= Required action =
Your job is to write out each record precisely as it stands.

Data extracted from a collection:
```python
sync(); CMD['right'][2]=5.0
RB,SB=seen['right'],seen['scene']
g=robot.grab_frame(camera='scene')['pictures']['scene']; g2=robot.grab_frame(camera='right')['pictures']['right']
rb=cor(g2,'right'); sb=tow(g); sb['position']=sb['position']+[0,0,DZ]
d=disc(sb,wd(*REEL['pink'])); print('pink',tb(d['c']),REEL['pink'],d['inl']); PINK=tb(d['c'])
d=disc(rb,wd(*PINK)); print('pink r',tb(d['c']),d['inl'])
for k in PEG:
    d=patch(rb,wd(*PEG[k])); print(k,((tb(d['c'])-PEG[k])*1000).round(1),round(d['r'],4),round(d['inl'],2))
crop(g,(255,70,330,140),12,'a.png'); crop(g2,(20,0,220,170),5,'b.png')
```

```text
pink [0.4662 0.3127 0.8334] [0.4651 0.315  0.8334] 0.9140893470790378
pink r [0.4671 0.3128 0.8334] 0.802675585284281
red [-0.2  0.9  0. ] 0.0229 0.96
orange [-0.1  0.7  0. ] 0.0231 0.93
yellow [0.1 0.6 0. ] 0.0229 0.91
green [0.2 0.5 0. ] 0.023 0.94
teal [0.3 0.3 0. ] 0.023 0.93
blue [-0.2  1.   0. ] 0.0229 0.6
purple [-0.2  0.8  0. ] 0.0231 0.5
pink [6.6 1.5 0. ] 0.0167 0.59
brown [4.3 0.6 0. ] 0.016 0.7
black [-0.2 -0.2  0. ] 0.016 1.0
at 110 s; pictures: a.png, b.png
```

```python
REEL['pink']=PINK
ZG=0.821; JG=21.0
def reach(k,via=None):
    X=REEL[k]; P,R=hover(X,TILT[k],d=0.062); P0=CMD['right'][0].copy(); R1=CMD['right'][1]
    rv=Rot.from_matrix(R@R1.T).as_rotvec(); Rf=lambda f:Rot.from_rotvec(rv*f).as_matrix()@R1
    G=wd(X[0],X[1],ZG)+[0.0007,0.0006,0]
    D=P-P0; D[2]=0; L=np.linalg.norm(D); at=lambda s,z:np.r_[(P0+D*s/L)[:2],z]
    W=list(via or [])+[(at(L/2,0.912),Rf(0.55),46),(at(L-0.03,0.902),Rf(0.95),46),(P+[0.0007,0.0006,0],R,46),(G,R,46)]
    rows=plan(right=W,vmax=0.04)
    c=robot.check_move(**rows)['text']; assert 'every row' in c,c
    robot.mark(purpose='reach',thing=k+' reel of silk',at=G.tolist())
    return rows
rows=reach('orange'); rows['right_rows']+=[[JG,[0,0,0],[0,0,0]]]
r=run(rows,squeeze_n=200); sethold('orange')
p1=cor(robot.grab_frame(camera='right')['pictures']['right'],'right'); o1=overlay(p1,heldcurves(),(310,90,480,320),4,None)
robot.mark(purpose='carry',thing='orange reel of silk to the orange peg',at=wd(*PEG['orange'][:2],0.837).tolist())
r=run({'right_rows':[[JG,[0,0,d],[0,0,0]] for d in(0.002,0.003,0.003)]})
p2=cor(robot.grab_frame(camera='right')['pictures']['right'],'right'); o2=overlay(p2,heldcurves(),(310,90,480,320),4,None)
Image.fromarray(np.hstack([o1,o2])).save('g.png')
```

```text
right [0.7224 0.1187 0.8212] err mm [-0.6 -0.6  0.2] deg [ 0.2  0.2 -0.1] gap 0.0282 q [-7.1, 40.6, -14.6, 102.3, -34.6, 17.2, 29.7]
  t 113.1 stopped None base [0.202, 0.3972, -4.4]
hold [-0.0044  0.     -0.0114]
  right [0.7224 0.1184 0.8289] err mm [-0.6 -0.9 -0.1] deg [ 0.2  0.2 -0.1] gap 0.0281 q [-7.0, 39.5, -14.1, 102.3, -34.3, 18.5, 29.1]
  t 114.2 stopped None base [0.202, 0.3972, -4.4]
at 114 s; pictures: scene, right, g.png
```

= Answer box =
```python
sync(); CMD['right'][2]=5.0
RB,SB=seen['right'],seen['scene']
g=robot.grab_frame(camera='scene')['pictures']['scene']; g2=robot.grab_frame(camera='right')['pictures']['right']
rb=cor(g2,'right'); sb=tow(g); sb['position']=sb['position']+[0,0,DZ]
d=disc(sb,wd(*REEL['pink'])); print('pink',tb(d['c']),REEL['pink'],d['inl']); PINK=tb(d['c'])
d=disc(rb,wd(*PINK)); print('pink r',tb(d['c']),d['inl'])
for k in PEG:
    d=patch(rb,wd(*PEG[k])); print(k,((tb(d['c'])-PEG[k])*1000).round(1),round(d['r'],4),round(d['inl'],2))
crop(g,(255,70,330,140),12,'a.png'); crop(g2,(20,0,220,170),5,'b.png')
```

```text
pink [0.4662 0.3127 0.8334] [0.4651 0.315  0.8334] 0.9140893470790378
pink r [0.4671 0.3128 0.8334] 0.802675585284281
red [-0.2  0.9  0. ] 0.0229 0.96
orange [-0.1  0.7  0. ] 0.0231 0.93
yellow [0.1 0.6 0. ] 0.0229 0.91
green [0.2 0.5 0. ] 0.023 0.94
teal [0.3 0.3 0. ] 0.023 0.93
blue [-0.2  1.   0. ] 0.0229 0.6
purple [-0.2  0.8  0. ] 0.0231 0.5
pink [6.6 1.5 0. ] 0.0167 0.59
brown [4.3 0.6 0. ] 0.016 0.7
black [-0.2 -0.2  0. ] 0.016 1.0
at 110 s; pictures: a.png, b.png
```

```python
REEL['pink']=PINK
ZG=0.821; JG=21.0
def reach(k,via=None):
    X=REEL[k]; P,R=hover(X,TILT[k],d=0.062); P0=CMD['right'][0].copy(); R1=CMD['right'][1]
    rv=Rot.from_matrix(R@R1.T).as_rotvec(); Rf=lambda f:Rot.from_rotvec(rv*f).as_matrix()@R1
    G=wd(X[0],X[1],ZG)+[0.0007,0.0006,0]
    D=P-P0; D[2]=0; L=np.linalg.norm(D); at=lambda s,z:np.r_[(P0+D*s/L)[:2],z]
    W=list(via or [])+[(at(L/2,0.912),Rf(0.55),46),(at(L-0.03,0.902),Rf(0.95),46),(P+[0.0007,0.0006,0],R,46),(G,R,46)]
    rows=plan(right=W,vmax=0.04)
    c=robot.check_move(**rows)['text']; assert 'every row' in c,c
    robot.mark(purpose='reach',thing=k+' reel of silk',at=G.tolist())
    return rows
rows=reach('orange'); rows['right_rows']+=[[JG,[0,0,0],[0,0,0]]]
r=run(rows,squeeze_n=200); sethold('orange')
p1=cor(robot.grab_frame(camera='right')['pictures']['right'],'right'); o1=overlay(p1,heldcurves(),(310,90,480,320),4,None)
robot.mark(purpose='carry',thing='orange reel of silk to the orange peg',at=wd(*PEG['orange'][:2],0.837).tolist())
r=run({'right_rows':[[JG,[0,0,d],[0,0,0]] for d in(0.002,0.003,0.003)]})
p2=cor(robot.grab_frame(camera='right')['pictures']['right'],'right'); o2=overlay(p2,heldcurves(),(310,90,480,320),4,None)
Image.fromarray(np.hstack([o1,o2])).save('g.png')
```

```text
right [0.7224 0.1187 0.8212] err mm [-0.6 -0.6  0.2] deg [ 0.2  0.2 -0.1] gap 0.0282 q [-7.1, 40.6, -14.6, 102.3, -34.6, 17.2, 29.7]
  t 113.1 stopped None base [0.202, 0.3972, -4.4]
hold [-0.0044  0.     -0.0114]
  right [0.7224 0.1184 0.8289] err mm [-0.6 -0.9 -0.1] deg [ 0.2  0.2 -0.1] gap 0.0281 q [-7.0, 39.5, -14.1, 102.3, -34.3, 18.5, 29.1]
  t 114.2 stopped None base [0.202, 0.3972, -4.4]
at 114 s; pictures: scene, right, g.png
```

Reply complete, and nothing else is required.